A justificativa para o golpe militar é repetida até hoje. Se não tivesse ocorrido, os esquerdistas teriam tomado o poder no Brasil e implantado um regime muitíssimo mais opressivo. Em meu texto Revolução na Ditadura, Golpe na Democracia, mostrei porque esse argumento é pueril, não resistindo a uma observação mais atenta pelos simples fato de que em todas as revoluções de esquerda, elas sempre se levantaram contra regimes ditatoriais ou monárquicos, NUNCA CONTRA DEMOCRACIAS! E que, por outro lado, Ditaduras de Direita SEMPRE derrubam Sistemas Democráticos.

Há porém uma série de especificidades que devem ser observadas em cada caso, mas no do Brasil um único parece ser mais do que suficiente. Os próprios números generosamente forneceidos por Reinaldo Azevedo.

Se havia no Brasil uma ameaça de esquerda capaz de subjugar o país inteiro, capaz de impor uma ditadura comparável à soviética, com poder para cercar um país imenso como o nosso, controlar suas fronteiras como fez com Cuba, e dominar uma nação de na época 75 milhões de habitantes...

ESSA FORÇA FOI DESMANTELADA COM A MORTE DE 293 TERRORISTAS!?!?!?!
(Será que a morte de 300 bolcheviques teria impedido a revolução russa?!?!)

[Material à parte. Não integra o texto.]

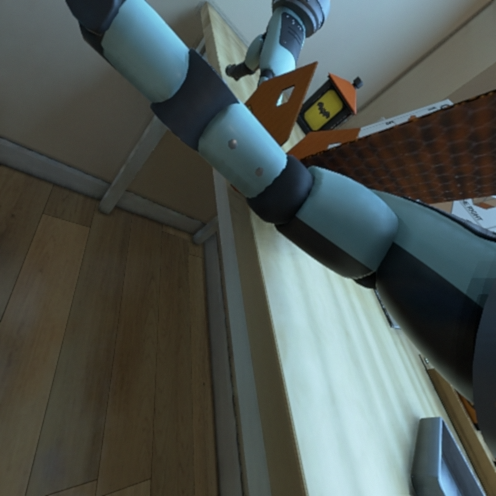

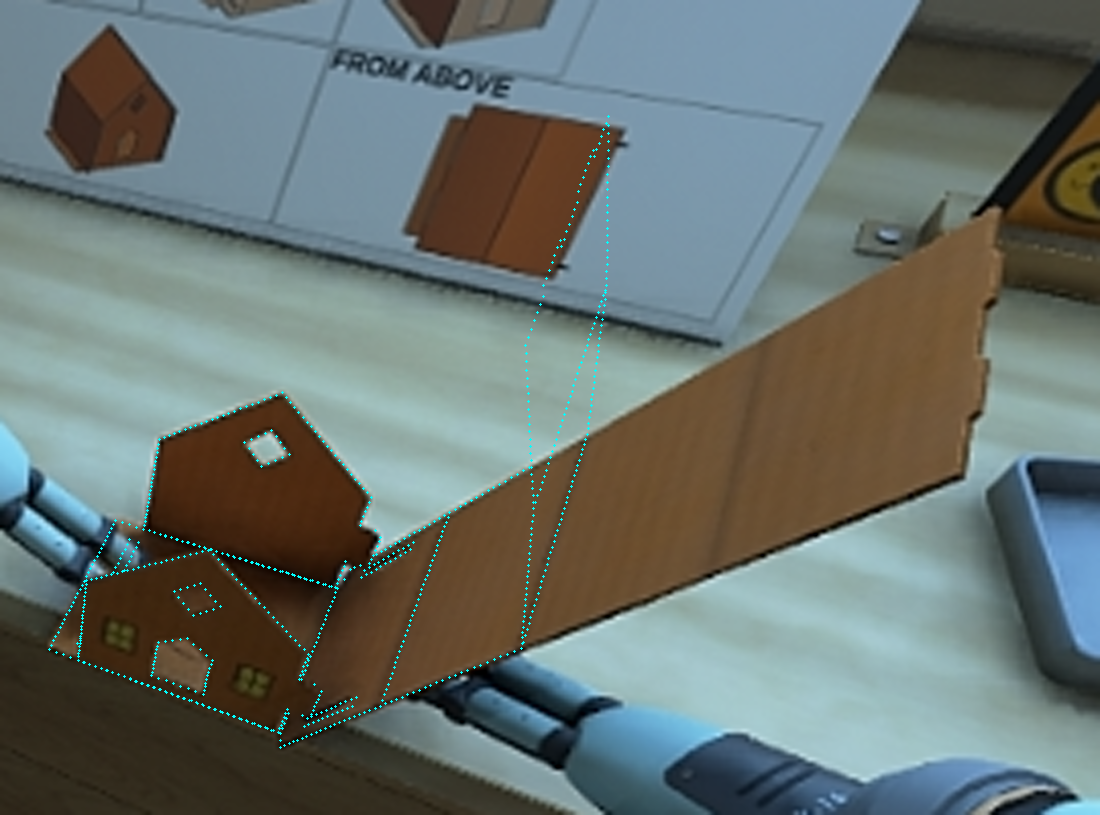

Se havia uma ameaça, ela foi derrotada pelo Golpe Militar. A DITADURA VENCEU! Esmagando totalmente os movimentos de esquerda. Era ESSA A AMEAÇA?!?! Um punhado de estudantes que pegaram em armas acreditando no delírio de que derrubariam um regime apoiado em séculos de poder?!

Ou os serviços de "inteligência" militares eram loucos, ou então essa "ameaça" não passou de uma desculpa fajuta para estabelecer um regime que não admitia perder no jogo democrático!

Apenas isso. Simples, direto e claro.